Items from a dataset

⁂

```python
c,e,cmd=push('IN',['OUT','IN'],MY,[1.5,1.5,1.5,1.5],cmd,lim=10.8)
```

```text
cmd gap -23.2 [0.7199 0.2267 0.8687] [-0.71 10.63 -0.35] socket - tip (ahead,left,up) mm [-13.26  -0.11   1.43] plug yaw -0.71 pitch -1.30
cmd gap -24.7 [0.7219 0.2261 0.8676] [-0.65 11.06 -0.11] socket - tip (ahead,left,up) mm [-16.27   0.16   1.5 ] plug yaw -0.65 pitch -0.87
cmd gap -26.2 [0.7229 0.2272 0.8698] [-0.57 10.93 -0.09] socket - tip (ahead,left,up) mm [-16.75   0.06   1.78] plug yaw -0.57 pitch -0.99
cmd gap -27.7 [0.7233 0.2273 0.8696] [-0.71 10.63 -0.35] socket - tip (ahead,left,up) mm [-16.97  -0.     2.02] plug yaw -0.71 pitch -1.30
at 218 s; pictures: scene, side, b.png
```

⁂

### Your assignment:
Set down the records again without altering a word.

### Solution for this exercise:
```python
c,e,cmd=push('IN',['OUT','IN'],MY,[1.5,1.5,1.5,1.5],cmd,lim=10.8)
```

```text
cmd gap -23.2 [0.7199 0.2267 0.8687] [-0.71 10.63 -0.35] socket - tip (ahead,left,up) mm [-13.26  -0.11   1.43] plug yaw -0.71 pitch -1.30
cmd gap -24.7 [0.7219 0.2261 0.8676] [-0.65 11.06 -0.11] socket - tip (ahead,left,up) mm [-16.27   0.16   1.5 ] plug yaw -0.65 pitch -0.87
cmd gap -26.2 [0.7229 0.2272 0.8698] [-0.57 10.93 -0.09] socket - tip (ahead,left,up) mm [-16.75   0.06   1.78] plug yaw -0.57 pitch -0.99
cmd gap -27.7 [0.7233 0.2273 0.8696] [-0.71 10.63 -0.35] socket - tip (ahead,left,up) mm [-16.97  -0.     2.02] plug yaw -0.71 pitch -1.30
at 218 s; pictures: scene, side, b.png
```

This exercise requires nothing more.